Het bevoegd gezag kan bij een omgevingsvergunning afwijken van het bepaalde in 11.1, indien:

  • a. aanpassing van het bouwplan om alsnog te kunnen voorzien in voldoende parkeerruimte op eigen terrein redelijkerwijs niet kan worden verlangd;
  • b. op een andere wijze is of wordt voorzien in voldoende parkeergelegenheid en laad- en losvoorzieningen om de toename van de parkeer behoefte op te vangen;
  • c. de betreffende ontwikkeling, mits voldoende ruimtelijk onderbouwd, niet valt in te delen binnen één van de gestelde categorieën uit de CROW-publicatie 381 'Toekomstbestendig parkeren – Van parkeerkencijfers naar parkeernormen';
  • d. het voldoen aan die bepalingen gezien het gebruik en/of het bouwplan van het betreffende plangebied, mede gezien de omgeving, niet noodzakelijk is en/of op overwegende bezwaren stuit.

Dit besluit moet worden voorzien van een motivering waaruit blijkt welke stedenbouwkundige, verkeerskundige en/of overige ruimtelijke overwegingen hiertoe aanleiding geven en op welke wijze de ruimtelijke kwaliteit gewaarborgd blijft.

11.3 Nadere eisen

Het bevoegd gezag kan nadere eisen stellen ten aanzien van het bepaalde in 11.1, indien dit noodzakelijk is om een goede verkeersstructuur en/of bereikbaarheid voor het pand, perceel, straat (of deel daarvan) dan wel een andere ruimtelijke functionele structuur te waarborgen.

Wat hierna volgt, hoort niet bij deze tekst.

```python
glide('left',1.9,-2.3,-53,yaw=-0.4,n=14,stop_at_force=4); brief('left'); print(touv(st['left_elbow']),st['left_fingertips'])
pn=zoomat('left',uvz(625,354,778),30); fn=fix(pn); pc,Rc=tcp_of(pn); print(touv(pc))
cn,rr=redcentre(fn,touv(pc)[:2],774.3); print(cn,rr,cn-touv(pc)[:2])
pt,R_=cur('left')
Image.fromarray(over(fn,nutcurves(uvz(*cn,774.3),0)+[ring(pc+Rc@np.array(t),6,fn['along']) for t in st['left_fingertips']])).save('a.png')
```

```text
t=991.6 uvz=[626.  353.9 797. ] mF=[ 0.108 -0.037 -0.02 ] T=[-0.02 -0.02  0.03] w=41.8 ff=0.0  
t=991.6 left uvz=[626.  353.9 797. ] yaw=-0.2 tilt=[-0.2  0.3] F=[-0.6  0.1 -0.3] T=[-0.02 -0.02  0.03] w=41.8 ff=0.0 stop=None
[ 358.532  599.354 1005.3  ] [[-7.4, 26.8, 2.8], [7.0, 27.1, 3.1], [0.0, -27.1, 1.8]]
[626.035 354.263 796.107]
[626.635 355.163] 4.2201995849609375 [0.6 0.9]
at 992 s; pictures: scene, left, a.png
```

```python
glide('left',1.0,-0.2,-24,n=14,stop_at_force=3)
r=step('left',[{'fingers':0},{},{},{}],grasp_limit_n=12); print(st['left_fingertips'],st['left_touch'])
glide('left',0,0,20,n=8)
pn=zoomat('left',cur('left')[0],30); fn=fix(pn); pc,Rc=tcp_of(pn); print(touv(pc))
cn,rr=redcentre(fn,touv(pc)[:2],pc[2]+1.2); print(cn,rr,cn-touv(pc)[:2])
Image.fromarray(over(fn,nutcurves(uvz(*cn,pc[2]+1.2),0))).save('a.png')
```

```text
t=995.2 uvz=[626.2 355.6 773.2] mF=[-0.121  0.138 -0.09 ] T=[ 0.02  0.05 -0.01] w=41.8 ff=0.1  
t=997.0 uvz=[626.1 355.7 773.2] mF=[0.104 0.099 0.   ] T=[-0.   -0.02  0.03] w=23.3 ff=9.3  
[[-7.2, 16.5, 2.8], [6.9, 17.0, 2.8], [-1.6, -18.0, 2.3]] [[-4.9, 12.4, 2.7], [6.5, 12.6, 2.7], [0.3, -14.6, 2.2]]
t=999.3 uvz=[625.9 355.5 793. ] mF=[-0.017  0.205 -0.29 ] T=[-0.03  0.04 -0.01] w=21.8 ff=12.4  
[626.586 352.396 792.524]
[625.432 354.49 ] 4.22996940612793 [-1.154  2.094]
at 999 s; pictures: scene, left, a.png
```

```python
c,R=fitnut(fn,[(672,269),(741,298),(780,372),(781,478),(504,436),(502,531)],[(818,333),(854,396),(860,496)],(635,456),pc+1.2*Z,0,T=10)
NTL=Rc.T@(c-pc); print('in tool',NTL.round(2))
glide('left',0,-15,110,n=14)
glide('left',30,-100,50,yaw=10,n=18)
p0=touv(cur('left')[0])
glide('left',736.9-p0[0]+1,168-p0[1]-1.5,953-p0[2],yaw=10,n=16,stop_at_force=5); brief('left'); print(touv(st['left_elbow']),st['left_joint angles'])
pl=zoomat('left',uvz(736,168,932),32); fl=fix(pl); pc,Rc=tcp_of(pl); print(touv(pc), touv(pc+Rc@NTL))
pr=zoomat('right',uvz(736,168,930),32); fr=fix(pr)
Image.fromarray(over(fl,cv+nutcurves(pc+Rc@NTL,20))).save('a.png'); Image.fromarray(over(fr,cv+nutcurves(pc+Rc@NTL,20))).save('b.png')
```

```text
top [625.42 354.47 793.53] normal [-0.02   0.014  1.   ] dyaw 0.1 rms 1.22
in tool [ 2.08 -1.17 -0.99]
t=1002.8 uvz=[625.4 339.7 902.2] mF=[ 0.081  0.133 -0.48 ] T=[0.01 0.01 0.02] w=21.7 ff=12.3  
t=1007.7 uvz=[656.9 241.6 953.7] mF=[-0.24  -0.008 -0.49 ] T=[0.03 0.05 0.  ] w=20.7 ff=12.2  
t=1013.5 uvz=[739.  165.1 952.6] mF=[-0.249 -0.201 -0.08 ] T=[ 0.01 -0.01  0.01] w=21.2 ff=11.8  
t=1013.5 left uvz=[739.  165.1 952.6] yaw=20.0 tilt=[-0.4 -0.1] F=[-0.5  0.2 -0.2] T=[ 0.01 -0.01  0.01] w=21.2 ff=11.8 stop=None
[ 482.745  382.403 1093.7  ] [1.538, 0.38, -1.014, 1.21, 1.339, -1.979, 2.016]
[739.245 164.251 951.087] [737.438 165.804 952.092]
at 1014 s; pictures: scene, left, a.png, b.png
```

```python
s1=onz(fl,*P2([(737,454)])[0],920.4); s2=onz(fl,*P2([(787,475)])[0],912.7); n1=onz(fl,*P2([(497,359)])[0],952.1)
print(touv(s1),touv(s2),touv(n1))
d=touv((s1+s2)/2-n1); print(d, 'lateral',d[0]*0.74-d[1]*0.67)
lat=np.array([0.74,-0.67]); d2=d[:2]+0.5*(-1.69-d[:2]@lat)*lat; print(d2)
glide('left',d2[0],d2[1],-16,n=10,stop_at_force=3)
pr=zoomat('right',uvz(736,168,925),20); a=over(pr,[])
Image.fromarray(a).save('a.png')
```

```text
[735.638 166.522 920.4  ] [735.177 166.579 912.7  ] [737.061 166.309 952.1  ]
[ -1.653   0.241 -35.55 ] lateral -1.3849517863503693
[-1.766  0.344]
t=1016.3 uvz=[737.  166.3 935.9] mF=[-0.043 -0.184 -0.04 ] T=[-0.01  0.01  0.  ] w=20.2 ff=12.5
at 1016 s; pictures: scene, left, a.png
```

Hoofdstuk 4 Overgangs- en slotregels

Artikel 12 Overgangsrecht

12.1 Overgangsrecht bouwwerken
  • a. Een bouwwerk dat op het tijdstip van inwerkingtreding van het bestemmingsplan aanwezig of in uitvoering is, dan wel gebouwd kan worden krachtens een omgevingsvergunning voor het bouwen, en afwijkt van het plan, mag, mits deze afwijking naar aard en omvang niet wordt vergroot,
    • 1. gedeeltelijk worden vernieuwd of veranderd;
    • 2. na het teniet gaan ten gevolge van een calamiteit geheel worden vernieuwd of veranderd, mits de aanvraag van de omgevingsvergunning voor het bouwen wordt gedaan binnen twee jaar na de dag waarop het bouwwerk is teniet gegaan.
  • b. Het bevoegd gezag kan eenmalig in afwijking van sub a een omgevingsvergunning verlenen voor het vergroten van de inhoud van een bouwwerk als bedoeld in sub a met maximaal 10%.
  • c. Sub a is niet van toepassing op bouwwerken die weliswaar bestaan op het tijdstip van inwerkingtreding van het plan, maar zijn gebouwd zonder vergunning en in strijd met het daarvoor geldende plan, daaronder begrepen de overgangsbepaling van dat plan.
12.2 Overgangsrecht gebruik
  • a. Het gebruik van grond en bouwwerken dat bestond op het tijdstip van inwerkingtreding van het bestemmingsplan en hiermee in strijd is, mag worden voortgezet.
  • b. Het is verboden het met het bestemmingsplan strijdige gebruik, bedoeld in het bepaalde in sub a te veranderen of te laten veranderen in een ander met dat plan strijdig gebruik, tenzij door deze verandering de afwijking naar aard en omvang wordt verkleind.
  • c. Indien het gebruik, bedoeld in sub a, na het tijdstip van inwerkingtreding van het plan voor een periode langer dan een jaar wordt onderbroken, is het verboden dit gebruik daarna te hervatten of te laten hervatten.
  • d. Sub a is niet van toepassing op het gebruik, dat reeds in strijd was met het voorheen geldende bestemmingsplan, daaronder begrepen de overgangsbepalingen van dat plan.

Artikel 13 Slotregel

Deze regels worden aangehaald als: Regels van het bestemmingsplan 'Prinses Beatrixlaan Ouder-Amstel'.